My great grandmother’s fears knotted my grandmother’s tongue, made her curl inward. She left school after completing grade three to the dismay of her illiterate mother who wanted her to study. “Why study, Sevim? Go learn to sew, it’s better for a girl!” neighbours said. A girl’s hands were for stitching, not reading and their collective voice was enough to steer my quiet grandmother away from the classroom and into a sewing course. By eighteen, my grandmother was a seamstress and a wife and she set up a small business in her marital home where she made her five daughters sleeveless dresses that defied the modest dress code.

As a girl, Mum dreamed of wearing pretty frilly dresses that the actresses wore in the movies. She grew up in the seventies when Turkey’s Yesilçam “Green Pine” film industry flooded cinemas with hundreds of movies a year. It gathered the masses to the big screen like a seductive lover. The doe-eyed heroines mesmerised with sultry lips, while tall, dark and handsome men protected, fought and conquered. Yesilçam was a patriarch with firm ideas on a woman’s role in society. Women were sisters, wives, mothers, aunts, and grandmothers. Men were husbands, breadwinners, brothers and fathers who protected a woman’s honour and virginity. If women were rich, money was an invincible guard. It quashed the poor, broke poverty’s bony fingers, taught the public life lessons while cementing their place in society. Mum watched these movies at a local open-air cinema sipping lemon gazoz with her siblings. They sat on wooden chairs as the stars on the big screen fell in love and lit up Mum’s romantic dreams. She was seduced by the romance; humoured by the goofy comedies and angered by the injustices when star-crossed lovers were separated by strict fathers or evil uncles.
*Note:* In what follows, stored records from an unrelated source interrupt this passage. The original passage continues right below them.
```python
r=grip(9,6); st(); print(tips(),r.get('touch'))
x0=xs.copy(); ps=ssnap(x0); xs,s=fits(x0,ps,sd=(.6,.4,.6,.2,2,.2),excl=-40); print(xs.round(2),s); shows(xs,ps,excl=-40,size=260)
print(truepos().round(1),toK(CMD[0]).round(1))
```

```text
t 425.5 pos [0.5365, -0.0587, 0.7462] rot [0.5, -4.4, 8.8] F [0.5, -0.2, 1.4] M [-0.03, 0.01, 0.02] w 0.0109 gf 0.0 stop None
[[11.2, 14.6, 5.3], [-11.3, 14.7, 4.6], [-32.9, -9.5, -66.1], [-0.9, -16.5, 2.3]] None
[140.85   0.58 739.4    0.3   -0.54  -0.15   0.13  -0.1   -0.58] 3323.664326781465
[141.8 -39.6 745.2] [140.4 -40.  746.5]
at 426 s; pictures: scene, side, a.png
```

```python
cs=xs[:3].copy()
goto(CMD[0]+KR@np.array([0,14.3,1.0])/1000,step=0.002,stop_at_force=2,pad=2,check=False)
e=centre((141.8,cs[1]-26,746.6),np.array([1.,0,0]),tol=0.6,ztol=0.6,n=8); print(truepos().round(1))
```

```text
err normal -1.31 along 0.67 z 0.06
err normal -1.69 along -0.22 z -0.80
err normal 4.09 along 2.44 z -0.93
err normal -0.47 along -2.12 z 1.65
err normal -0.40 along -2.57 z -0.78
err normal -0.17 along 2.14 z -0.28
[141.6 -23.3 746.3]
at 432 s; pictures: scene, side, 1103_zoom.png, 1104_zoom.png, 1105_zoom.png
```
When Mum migrated to Australia, she hired Yesilçam movies from Turkish video shops in Melbourne’s north. Yesilçam was familiarity in a foreign world and thick, black videotapes piled on top of each other in our Footscray lounge room. It was in this room that Yesilçam showed me where I’d come from. My roots were dusty and poor, macho and romantic. The men were strong; they were leaders, they saved and married women and conquered evil. Women were good or bad. The good woman cooked, loved, nurtured, mothered within the sanctity of marriage. The bad woman had sex out of wedlock and tarnished her name and honour. The movies lectured like a wise aunty. ‘Hee! See the girl who ran away with that boy? Tsk! She brings her family great shame! No one will want to marry her when they get caught!’ These warnings registered early on and I learned that ayıp was a word reserved for girls, a word that lowered a father’s head and laid the blame on the mother. Fear of the word shadowed me as a teenager in the nineties where gossip could spread like wildfire in our predominantly Turkish neighbourhood.

“Don’t worry about what people say or think,” Mum said often. “Shame is on those who talk! Good or bad is not about what you wear, who you talk to. It’s what you say and how you act.” Mum, a primary school graduate, was educated by novelists and their stories taught her about humanity and new ways of seeing. Her strong voice buffered me and my sisters from the judgements of the outside world. “Trust yourself,” she told me, “like I trust you.”

With Mum’s conviction, shame lost its potency. Shame became a reaction to my team’s loss at the football. Shame was a theme in Yesilçam movies that no longer mirrored a changing culture and society. Honour and virtue were not scripted values, they were mine to define.